37/SÂFFÂT-1: Ve saf bağlayarak (huşû ile Allah’ın huzurunda) saf halinde bulunanlara andolsun.
37/SÂFFÂT-2: Toplayıp sevkedenlere (sağ ve sol kanat velîlerine).
37/SÂFFÂT-3: Zikrederek (Kur’ân) tilâvet edenlere (okuyanlara) (andolsun).
37/SÂFFÂT-5: Göklerin, yerin ve ikisi arasında olanların Rabbidir. Ve doğuların (da) Rabbidir.
37/SÂFFÂT-6: Muhakkak ki Biz; dünya semasını, yıldızları ziynet kılarak süsledik.
37/SÂFFÂT-7: Ve marid (azgın ve asi) şeytanların hepsinden muhafaza ederek.
37/SÂFFÂT-8: Melei A’lâ’ya kulak verip dinleyemezler ve her taraftan atılırlar (kovulurlar).
37/SÂFFÂT-9: Kovulmuş olarak, onlar için kesilmeyen sürekli azap vardır.
37/SÂFFÂT-10: Ancak kim bir söz kapıp kaçarsa, o taktirde kayıp giden yakıcı bir alev onu takip eder (ona ulaşır, yok eder).
37/SÂFFÂT-11: Hayır, onlardan fetva iste (sor): "Onlar mı yaratılış bakımından daha kuvvetli, yoksa Bizim (diğer) yarattıklarımız mı?" Muhakkak ki Biz, onları yapışkan nemli topraktan yarattık.
37/SÂFFÂT-12: Evet, sen hayret ettin ve onlar (ise) alay ediyorlar.
37/SÂFFÂT-13: Ve (onlara) hatırlatılınca (anlatılınca) tezekkür etmezler (dinleyip hükme varamazlar).
37/SÂFFÂT-14: Ve bir âyet (mucize) gördükleri zaman alay ederler.
37/SÂFFÂT-15: Ve: "Bu sadece apaçık bir sihirdir." dediler (derler).

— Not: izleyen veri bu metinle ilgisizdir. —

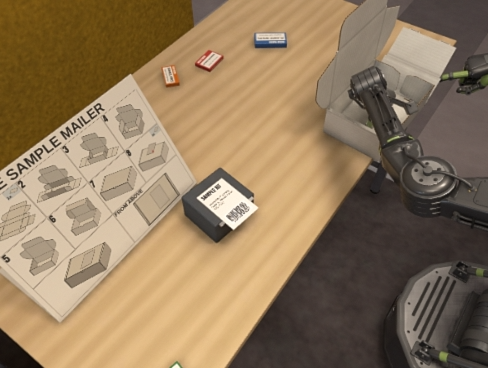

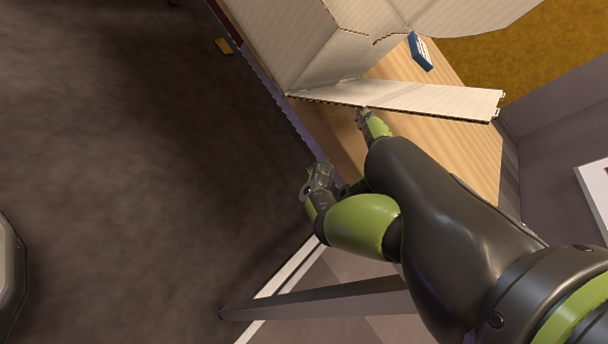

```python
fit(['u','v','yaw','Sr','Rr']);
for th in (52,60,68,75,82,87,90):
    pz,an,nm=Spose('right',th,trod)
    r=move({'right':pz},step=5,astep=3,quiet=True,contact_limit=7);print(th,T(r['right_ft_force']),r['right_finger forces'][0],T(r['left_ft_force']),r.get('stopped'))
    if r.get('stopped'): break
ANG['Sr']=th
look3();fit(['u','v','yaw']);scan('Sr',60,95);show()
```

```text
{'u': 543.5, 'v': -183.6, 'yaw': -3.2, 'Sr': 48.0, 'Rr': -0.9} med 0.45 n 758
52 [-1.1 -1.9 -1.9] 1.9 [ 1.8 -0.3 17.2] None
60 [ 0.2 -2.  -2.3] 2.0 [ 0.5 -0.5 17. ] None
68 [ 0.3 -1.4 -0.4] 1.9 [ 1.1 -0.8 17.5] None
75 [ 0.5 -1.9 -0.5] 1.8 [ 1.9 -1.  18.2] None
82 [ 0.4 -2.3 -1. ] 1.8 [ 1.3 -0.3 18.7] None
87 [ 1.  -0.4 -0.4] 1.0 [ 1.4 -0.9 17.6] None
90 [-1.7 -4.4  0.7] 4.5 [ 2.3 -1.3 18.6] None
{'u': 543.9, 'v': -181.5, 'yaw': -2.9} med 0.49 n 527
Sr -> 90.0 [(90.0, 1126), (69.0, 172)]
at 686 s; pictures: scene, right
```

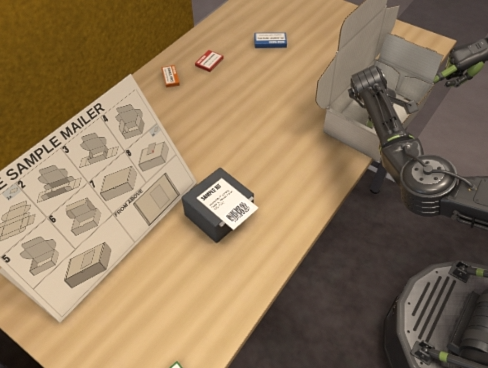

37/SÂFFÂT-16: Öldüğümüz, toprak ve kemik olduğumuz zaman mı? Gerçekten biz, mutlaka beas edilenler (diriltilenler) mi olacağız?

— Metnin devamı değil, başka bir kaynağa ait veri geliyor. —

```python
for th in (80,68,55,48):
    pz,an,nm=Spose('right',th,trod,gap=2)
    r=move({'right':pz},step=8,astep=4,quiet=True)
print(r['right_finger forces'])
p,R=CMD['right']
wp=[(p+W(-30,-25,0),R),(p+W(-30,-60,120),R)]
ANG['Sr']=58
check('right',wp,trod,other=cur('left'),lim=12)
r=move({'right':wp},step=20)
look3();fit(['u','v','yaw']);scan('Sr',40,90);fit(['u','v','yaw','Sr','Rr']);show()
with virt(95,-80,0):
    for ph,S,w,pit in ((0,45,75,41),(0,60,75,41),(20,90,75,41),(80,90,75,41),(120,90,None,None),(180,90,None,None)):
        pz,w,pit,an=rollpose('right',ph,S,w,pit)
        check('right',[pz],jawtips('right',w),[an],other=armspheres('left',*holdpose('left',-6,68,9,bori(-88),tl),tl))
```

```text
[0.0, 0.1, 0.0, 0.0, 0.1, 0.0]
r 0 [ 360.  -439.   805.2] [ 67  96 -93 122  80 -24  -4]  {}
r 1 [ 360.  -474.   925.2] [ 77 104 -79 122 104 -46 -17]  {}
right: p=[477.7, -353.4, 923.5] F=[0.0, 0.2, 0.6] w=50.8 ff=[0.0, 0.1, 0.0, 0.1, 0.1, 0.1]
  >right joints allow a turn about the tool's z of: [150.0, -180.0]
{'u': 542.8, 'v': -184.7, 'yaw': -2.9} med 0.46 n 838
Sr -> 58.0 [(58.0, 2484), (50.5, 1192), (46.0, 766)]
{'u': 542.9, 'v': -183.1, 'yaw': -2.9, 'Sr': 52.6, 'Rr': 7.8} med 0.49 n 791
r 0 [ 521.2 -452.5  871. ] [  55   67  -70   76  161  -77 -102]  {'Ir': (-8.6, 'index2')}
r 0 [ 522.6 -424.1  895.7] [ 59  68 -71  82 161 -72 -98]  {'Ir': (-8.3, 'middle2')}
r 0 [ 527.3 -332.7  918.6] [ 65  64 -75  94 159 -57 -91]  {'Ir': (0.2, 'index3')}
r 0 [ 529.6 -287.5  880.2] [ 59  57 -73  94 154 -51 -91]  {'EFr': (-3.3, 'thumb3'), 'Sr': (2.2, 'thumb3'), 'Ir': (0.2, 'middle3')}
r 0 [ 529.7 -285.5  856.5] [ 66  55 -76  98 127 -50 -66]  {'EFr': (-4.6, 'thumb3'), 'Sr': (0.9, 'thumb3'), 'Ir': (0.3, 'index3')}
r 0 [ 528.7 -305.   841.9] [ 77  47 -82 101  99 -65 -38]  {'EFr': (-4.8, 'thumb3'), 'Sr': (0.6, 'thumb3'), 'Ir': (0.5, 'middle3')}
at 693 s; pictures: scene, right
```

37/SÂFFÂT-18: "Evet ve siz (yeniden yaratıldığınız zaman) hor ve hakir olacaklarsınız." de.
37/SÂFFÂT-19: İşte o, sadece tek bir çığlıktır. Onlar işte o zaman (diriltilince) bakacaklar (görecekler).
37/SÂFFÂT-20: "Ve eyvahlar olsun bize, (işte) bu dîn günüdür." dediler.
37/SÂFFÂT-21: (İşte) bu tekzip etmiş (yalanlamış) olduğunuz fasıl (haklıyı haksızdan ayırma, hüküm verme) günüdür.
37/SÂFFÂT-22: Zulmedenleri ve onların eşlerini (zevcelerini) haşredin (biraraya toplayın)! Ve onların tapmış oldukları şeyleri (de).
37/SÂFFÂT-23: Allah’tan başka (taptıkları). Artık onları cahîm (cehennem) yoluna hidayet edin (ulaştırın).
37/SÂFFÂT-24: Artık onları tevkif edin (tutuklayın). Muhakkak ki onlar, mesuldürler (sorumludurlar).